Ты нас, о Боже, покидаешь,
Чтоб нашу силу испытать.
А после сам же осеняешь
Небесной милостью тех, кто умел страдать.
 
   Сложно вложить душу в эти слова, но я очень старалась. Часовой у двери замер, а затем бухнул прикладом в дверь и завопил:
   – Да замолчите, сударыня! Ваша песня наводит тоску, как заупокойное пение, и если, кроме приятности находиться в этом гарнизоне придется еще слушать подобные вещи, то будет уже совсем невмоготу!
   Его можно было понять. Протестантский псалом вгонит в тоскливое состояние и самого отъявленного жизнелюбца. Но я ведь пою ради спасения своей жизни, а не удовольствия караульного.
   – Молчать! – рявкнул кто-то на него, избавив меня от ответа часовому. – Чего Вы суетесь не в свое дело, наглец? Разве Вам было приказано мешать петь этой женщине? Нет, Вам велели ее стеречь и стрелять, если она затеет побег. Стерегите ее; если она надумает бежать, убейте ее, но не отступайте от данного Вам приказа!
   Значит, Фельтон здесь. Ну что же, продолжаем пение.
 
Для горьких слез, для трудной битвы,
Для заточенья и цепей
Есть молодость, есть жар молитвы
И Бог, ведущий счет дням и ночам скорбей.
 
   Почему у пуритан слово «скорбь» относится к нежно любимым?

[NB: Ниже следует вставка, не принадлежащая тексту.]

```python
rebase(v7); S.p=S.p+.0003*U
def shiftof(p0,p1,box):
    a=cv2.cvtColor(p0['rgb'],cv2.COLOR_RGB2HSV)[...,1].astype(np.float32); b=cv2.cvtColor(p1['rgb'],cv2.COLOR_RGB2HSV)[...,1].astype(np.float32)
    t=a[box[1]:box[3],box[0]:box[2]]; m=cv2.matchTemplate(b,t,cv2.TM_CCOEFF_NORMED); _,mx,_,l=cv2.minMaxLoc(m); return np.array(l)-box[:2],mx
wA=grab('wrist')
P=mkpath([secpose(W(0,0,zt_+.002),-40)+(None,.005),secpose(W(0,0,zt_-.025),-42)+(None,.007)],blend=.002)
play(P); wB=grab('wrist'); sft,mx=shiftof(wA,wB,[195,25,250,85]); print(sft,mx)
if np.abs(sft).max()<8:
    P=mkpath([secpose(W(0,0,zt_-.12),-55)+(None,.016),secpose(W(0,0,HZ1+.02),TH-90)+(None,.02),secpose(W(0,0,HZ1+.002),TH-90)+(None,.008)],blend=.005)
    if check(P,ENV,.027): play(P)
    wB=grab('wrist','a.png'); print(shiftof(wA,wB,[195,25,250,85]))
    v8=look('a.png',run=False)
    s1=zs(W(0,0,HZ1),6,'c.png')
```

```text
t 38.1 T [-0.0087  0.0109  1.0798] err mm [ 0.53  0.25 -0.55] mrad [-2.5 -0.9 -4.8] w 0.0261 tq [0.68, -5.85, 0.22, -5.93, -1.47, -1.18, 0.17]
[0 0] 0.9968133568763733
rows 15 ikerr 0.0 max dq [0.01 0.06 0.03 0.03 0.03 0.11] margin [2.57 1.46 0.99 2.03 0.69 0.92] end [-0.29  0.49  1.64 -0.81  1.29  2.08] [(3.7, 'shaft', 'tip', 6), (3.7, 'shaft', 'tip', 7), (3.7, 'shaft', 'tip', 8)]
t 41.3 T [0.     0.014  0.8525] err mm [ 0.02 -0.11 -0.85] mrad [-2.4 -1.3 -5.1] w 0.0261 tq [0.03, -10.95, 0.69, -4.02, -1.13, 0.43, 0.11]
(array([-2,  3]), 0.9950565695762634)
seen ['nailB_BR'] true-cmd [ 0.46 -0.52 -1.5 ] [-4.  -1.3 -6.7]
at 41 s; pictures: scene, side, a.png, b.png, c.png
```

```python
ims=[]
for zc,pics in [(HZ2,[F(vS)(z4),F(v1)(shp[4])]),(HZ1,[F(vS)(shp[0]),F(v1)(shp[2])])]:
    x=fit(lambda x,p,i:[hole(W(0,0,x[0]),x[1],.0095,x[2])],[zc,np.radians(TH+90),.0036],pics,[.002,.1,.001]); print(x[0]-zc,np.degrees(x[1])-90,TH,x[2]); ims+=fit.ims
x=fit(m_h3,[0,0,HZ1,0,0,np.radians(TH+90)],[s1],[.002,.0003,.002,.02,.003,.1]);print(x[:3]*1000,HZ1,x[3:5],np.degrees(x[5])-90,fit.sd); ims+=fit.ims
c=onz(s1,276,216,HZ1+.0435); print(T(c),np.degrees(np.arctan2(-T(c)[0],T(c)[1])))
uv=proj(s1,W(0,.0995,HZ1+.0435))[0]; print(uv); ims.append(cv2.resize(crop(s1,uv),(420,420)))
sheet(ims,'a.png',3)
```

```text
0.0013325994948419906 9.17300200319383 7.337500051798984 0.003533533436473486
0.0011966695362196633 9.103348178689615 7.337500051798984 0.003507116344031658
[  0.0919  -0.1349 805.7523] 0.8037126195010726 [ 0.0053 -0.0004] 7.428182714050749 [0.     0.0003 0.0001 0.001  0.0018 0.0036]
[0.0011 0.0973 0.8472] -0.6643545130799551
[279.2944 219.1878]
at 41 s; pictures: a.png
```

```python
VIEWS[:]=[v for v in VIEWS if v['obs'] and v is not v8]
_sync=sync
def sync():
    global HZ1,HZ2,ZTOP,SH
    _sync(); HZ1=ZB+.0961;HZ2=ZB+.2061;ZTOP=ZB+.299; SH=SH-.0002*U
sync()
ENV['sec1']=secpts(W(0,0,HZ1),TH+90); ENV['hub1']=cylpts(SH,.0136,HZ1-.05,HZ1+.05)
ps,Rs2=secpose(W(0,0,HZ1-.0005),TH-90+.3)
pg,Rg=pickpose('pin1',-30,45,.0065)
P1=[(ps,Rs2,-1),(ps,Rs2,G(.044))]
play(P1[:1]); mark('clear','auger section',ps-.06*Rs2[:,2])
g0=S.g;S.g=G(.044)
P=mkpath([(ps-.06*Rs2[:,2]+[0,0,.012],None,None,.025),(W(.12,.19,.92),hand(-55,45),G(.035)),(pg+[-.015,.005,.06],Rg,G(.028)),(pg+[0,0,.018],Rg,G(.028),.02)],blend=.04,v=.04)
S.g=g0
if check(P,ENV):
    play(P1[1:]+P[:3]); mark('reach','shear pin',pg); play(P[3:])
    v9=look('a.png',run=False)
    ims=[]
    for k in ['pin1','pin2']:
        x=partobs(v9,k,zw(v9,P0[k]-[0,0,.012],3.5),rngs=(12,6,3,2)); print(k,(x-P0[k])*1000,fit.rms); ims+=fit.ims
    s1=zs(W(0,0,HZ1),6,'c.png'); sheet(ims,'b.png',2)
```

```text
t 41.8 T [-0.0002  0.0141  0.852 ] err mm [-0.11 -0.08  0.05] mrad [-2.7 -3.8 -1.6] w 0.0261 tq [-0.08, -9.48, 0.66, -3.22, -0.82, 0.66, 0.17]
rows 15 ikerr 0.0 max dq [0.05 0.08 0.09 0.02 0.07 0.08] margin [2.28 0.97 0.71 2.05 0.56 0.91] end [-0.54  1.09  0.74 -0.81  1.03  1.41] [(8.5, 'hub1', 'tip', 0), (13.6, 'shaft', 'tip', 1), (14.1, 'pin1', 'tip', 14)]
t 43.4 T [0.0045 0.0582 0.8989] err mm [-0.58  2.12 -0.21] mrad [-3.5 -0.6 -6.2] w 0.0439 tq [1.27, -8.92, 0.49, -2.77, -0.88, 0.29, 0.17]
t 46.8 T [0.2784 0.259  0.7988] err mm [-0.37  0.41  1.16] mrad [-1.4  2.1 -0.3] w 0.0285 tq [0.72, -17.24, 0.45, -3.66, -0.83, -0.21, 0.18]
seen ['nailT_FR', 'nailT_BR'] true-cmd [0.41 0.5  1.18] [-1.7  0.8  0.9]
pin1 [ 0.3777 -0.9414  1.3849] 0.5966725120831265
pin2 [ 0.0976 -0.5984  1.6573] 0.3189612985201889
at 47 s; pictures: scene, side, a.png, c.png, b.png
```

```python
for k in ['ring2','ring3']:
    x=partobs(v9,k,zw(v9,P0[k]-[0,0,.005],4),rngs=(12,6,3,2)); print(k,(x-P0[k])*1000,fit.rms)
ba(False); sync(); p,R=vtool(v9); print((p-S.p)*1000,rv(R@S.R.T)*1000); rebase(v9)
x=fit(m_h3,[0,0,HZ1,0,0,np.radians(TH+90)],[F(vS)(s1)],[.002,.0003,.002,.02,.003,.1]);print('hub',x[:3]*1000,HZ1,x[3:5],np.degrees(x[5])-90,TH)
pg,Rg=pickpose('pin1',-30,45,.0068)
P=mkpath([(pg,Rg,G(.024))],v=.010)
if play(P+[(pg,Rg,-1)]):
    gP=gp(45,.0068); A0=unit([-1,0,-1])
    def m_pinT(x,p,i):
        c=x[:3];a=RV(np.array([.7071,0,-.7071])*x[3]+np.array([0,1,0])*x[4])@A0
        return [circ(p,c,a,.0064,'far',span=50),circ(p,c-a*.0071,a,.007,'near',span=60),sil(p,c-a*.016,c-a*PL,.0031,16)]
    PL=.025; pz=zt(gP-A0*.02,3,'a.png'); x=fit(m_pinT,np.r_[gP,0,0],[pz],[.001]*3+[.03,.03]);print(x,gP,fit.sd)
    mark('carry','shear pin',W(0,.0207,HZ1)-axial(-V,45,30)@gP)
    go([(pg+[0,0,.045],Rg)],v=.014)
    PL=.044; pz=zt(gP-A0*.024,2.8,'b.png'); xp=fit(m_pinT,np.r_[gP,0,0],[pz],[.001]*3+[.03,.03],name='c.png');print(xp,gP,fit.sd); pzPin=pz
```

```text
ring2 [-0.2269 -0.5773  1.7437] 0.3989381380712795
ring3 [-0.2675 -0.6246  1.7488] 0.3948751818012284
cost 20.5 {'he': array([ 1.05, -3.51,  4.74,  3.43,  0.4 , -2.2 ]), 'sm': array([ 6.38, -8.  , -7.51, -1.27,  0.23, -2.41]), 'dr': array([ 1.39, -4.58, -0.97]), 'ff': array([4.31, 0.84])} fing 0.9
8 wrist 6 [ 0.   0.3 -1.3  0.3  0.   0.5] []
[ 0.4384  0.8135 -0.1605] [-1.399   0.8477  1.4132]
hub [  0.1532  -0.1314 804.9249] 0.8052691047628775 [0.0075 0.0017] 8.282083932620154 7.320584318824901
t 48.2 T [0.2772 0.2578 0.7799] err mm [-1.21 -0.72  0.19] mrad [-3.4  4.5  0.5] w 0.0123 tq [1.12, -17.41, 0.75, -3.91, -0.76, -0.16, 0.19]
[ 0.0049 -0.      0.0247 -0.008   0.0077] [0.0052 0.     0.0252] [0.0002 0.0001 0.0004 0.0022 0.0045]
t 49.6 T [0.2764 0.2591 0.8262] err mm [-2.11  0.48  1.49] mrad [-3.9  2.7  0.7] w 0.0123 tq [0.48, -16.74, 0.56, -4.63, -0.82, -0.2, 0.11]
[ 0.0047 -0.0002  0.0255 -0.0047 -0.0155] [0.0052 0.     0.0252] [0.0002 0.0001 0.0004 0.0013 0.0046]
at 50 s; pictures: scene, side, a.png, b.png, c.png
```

Надеюсь, Фельтон рыдает где-нибудь в уголочке, пораженный божественной красотой священных строк.
   Господи, если бы люди почаще слушали шум океана, они бы поняли, что все нужные слова он говорит сам.
   К сожалению, это еще не конец псалма. Мучаем часового дальше.
 
Но избавленья час настанет
Для нас, о всеблагой Творец!
И если воля нас обманет,
То не обманут смерть и праведный венец.
 
   Дверь резко распахнулась, на пороге возник Фельтон, весь белый, с горящим взором.
   – Зачем Вы так поете? – вопросил он срывающимся тенорком. – И таким голосом?
   – Простите, – чопорно ответила я ему. – Я забыла, что мои песнопения неуместны в этом доме. Я, может быть, оскорбила Ваше религиозное чувство, но клянусь Вам, это было сделано без умысла! Простите мою вину, которая, быть может, и велика, но, право же, неумышленна…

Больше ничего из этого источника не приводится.